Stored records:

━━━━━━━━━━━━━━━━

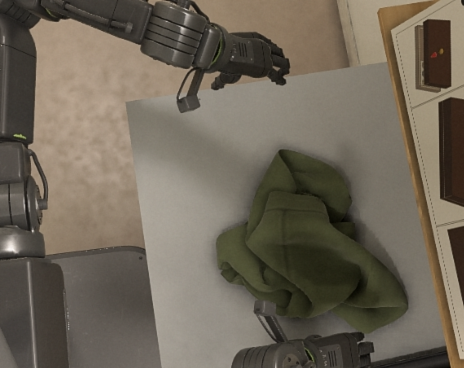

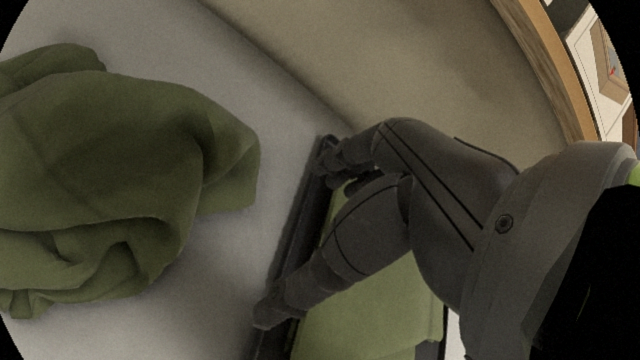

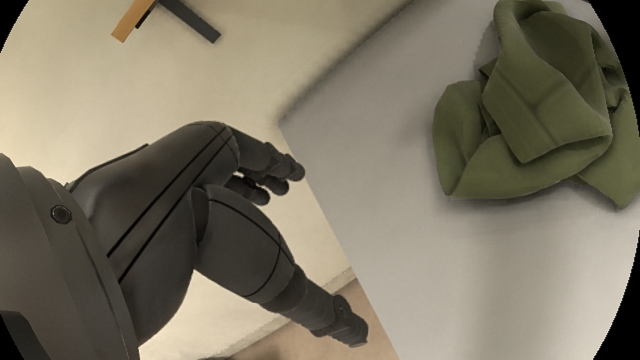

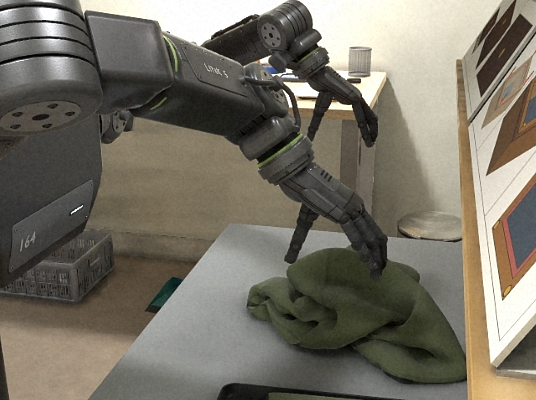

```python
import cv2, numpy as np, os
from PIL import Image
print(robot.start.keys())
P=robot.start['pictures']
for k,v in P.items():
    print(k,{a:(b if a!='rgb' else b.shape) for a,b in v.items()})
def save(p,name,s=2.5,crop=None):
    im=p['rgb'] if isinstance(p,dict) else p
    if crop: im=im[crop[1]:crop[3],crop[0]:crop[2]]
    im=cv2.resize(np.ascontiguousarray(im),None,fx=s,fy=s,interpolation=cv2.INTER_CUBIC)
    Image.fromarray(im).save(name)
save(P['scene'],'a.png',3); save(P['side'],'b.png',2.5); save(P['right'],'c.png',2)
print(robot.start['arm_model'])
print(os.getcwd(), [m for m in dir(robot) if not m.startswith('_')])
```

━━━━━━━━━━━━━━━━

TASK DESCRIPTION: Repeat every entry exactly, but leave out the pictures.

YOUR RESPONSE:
```python
import cv2, numpy as np, os
from PIL import Image
print(robot.start.keys())
P=robot.start['pictures']
for k,v in P.items():
    print(k,{a:(b if a!='rgb' else b.shape) for a,b in v.items()})
def save(p,name,s=2.5,crop=None):
    im=p['rgb'] if isinstance(p,dict) else p
    if crop: im=im[crop[1]:crop[3],crop[0]:crop[2]]
    im=cv2.resize(np.ascontiguousarray(im),None,fx=s,fy=s,interpolation=cv2.INTER_CUBIC)
    Image.fromarray(im).save(name)
save(P['scene'],'a.png',3); save(P['side'],'b.png',2.5); save(P['right'],'c.png',2)
print(robot.start['arm_model'])
print(os.getcwd(), [m for m in dir(robot) if not m.startswith('_')])
```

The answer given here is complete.